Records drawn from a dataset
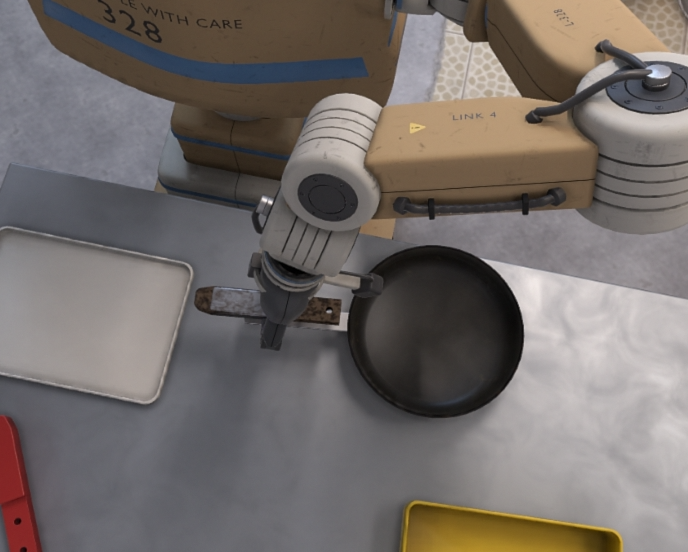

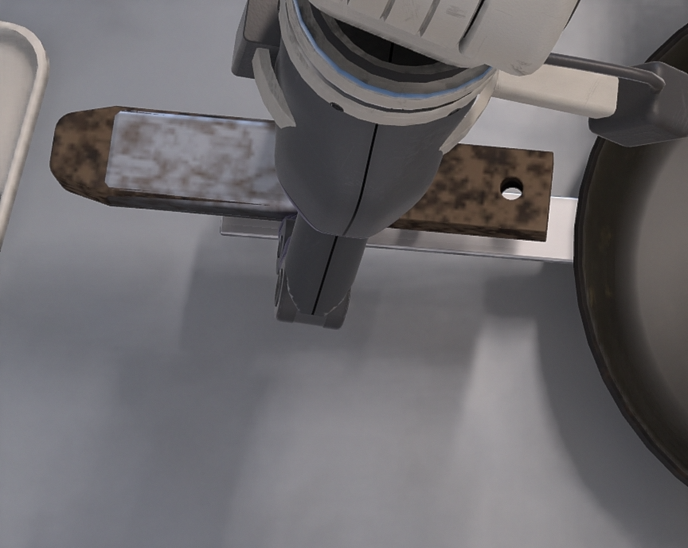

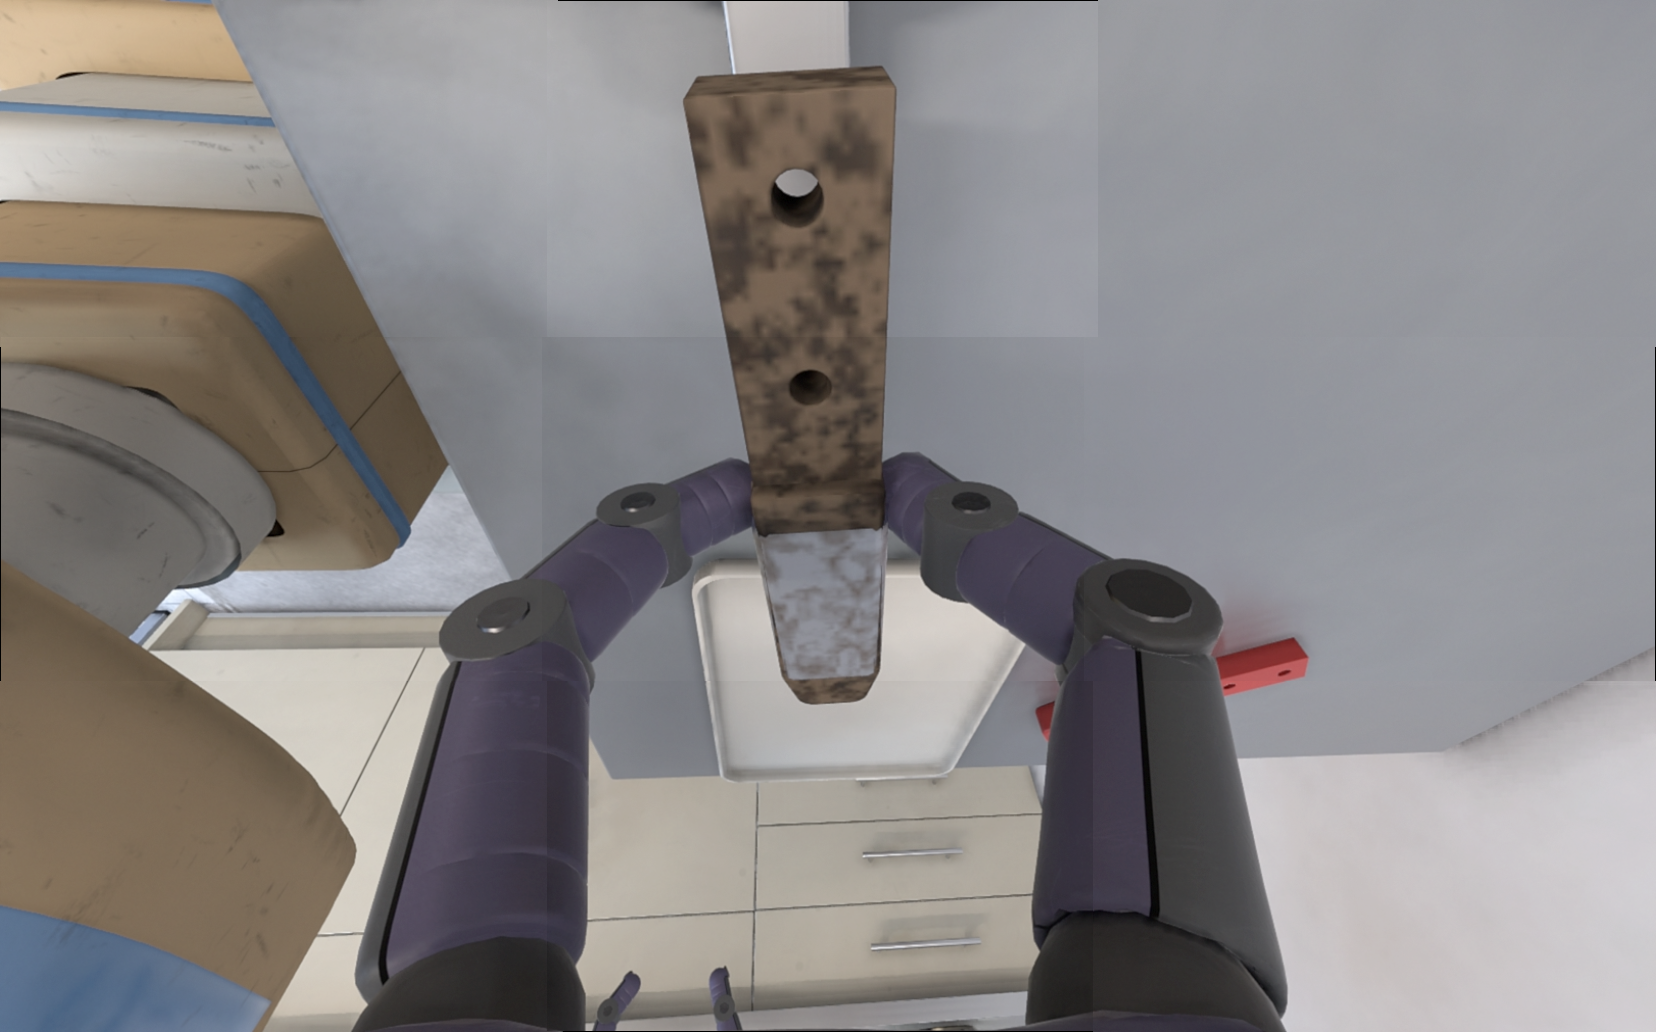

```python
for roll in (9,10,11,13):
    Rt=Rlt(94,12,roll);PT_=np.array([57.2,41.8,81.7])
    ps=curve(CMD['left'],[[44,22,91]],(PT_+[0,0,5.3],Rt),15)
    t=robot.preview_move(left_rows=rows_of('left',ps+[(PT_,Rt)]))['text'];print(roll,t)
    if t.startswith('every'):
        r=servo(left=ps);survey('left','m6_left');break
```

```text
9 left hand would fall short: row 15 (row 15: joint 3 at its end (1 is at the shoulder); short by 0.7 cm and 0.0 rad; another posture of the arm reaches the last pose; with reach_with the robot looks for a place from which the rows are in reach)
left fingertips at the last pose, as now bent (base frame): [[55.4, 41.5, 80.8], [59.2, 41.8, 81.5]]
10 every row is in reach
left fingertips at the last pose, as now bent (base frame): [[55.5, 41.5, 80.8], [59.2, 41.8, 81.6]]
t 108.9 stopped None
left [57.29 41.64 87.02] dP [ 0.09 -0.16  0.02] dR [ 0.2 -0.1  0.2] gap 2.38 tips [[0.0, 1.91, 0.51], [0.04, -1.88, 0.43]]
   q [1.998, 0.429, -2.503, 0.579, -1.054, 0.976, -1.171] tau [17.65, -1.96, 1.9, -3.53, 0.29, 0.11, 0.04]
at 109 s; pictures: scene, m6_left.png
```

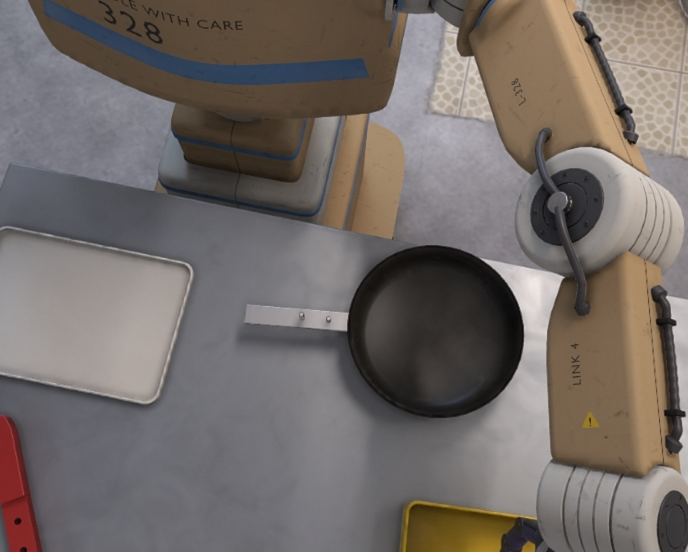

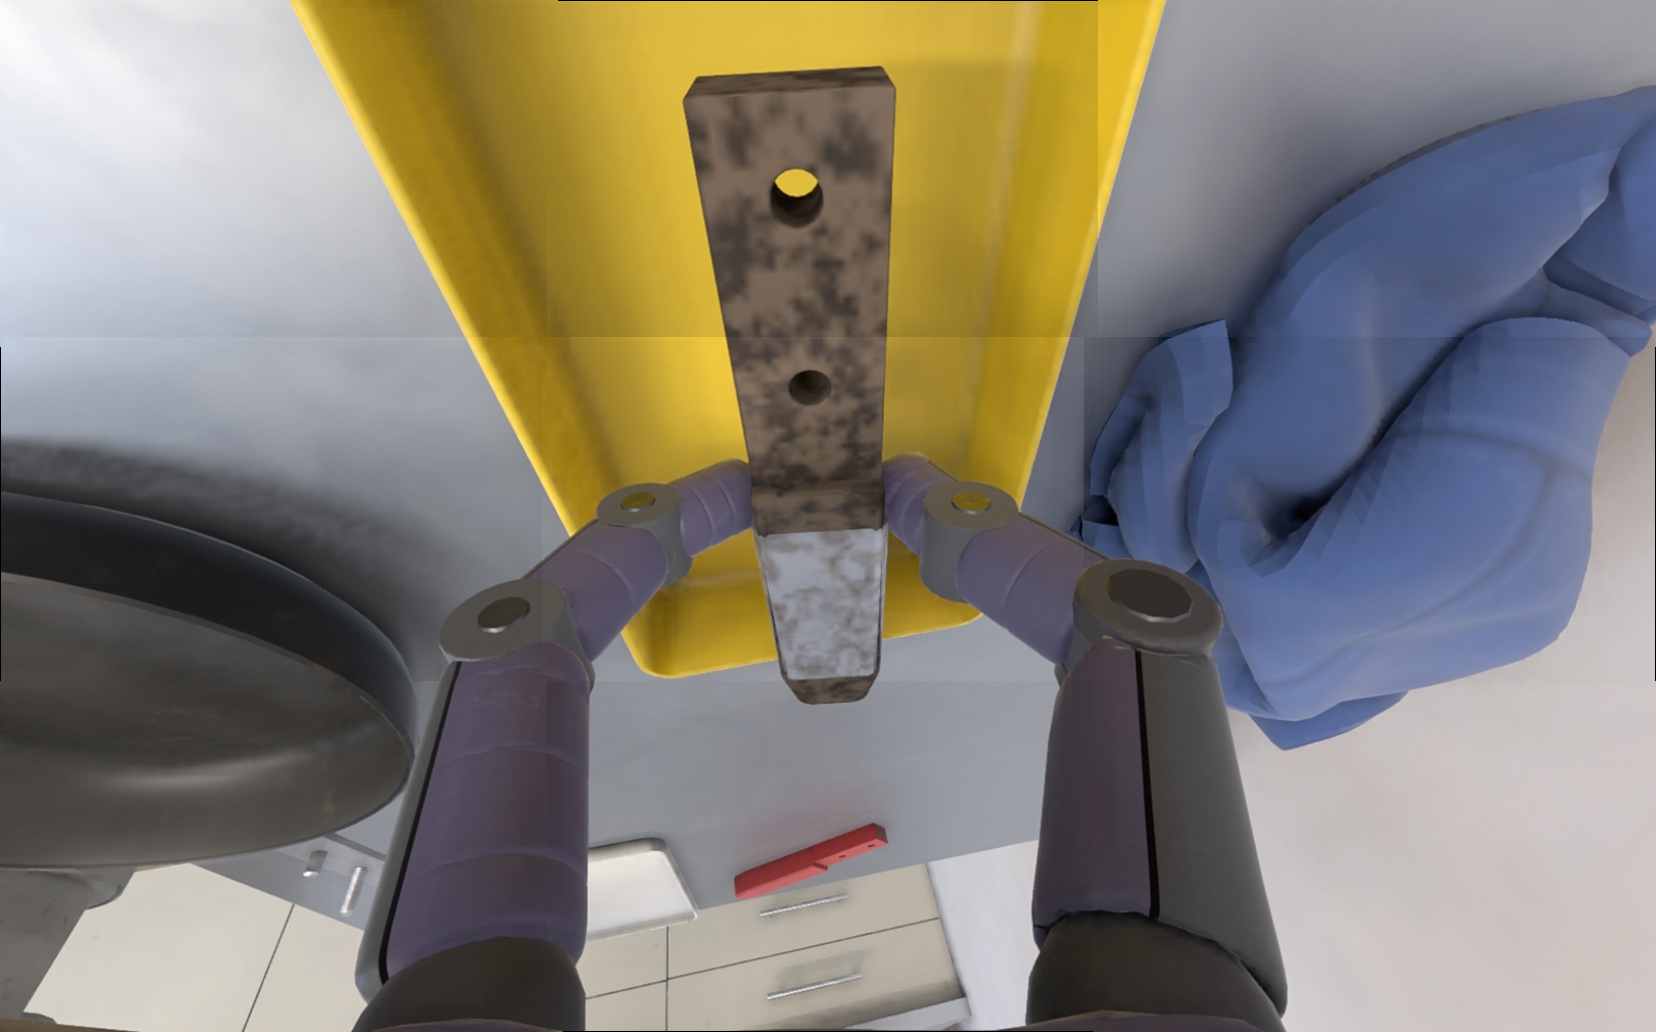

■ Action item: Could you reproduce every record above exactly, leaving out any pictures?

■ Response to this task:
```python
for roll in (9,10,11,13):
    Rt=Rlt(94,12,roll);PT_=np.array([57.2,41.8,81.7])
    ps=curve(CMD['left'],[[44,22,91]],(PT_+[0,0,5.3],Rt),15)
    t=robot.preview_move(left_rows=rows_of('left',ps+[(PT_,Rt)]))['text'];print(roll,t)
    if t.startswith('every'):
        r=servo(left=ps);survey('left','m6_left');break
```

```text
9 left hand would fall short: row 15 (row 15: joint 3 at its end (1 is at the shoulder); short by 0.7 cm and 0.0 rad; another posture of the arm reaches the last pose; with reach_with the robot looks for a place from which the rows are in reach)
left fingertips at the last pose, as now bent (base frame): [[55.4, 41.5, 80.8], [59.2, 41.8, 81.5]]
10 every row is in reach
left fingertips at the last pose, as now bent (base frame): [[55.5, 41.5, 80.8], [59.2, 41.8, 81.6]]
t 108.9 stopped None
left [57.29 41.64 87.02] dP [ 0.09 -0.16  0.02] dR [ 0.2 -0.1  0.2] gap 2.38 tips [[0.0, 1.91, 0.51], [0.04, -1.88, 0.43]]
   q [1.998, 0.429, -2.503, 0.579, -1.054, 0.976, -1.171] tau [17.65, -1.96, 1.9, -3.53, 0.29, 0.11, 0.04]
at 109 s; pictures: scene, m6_left.png
```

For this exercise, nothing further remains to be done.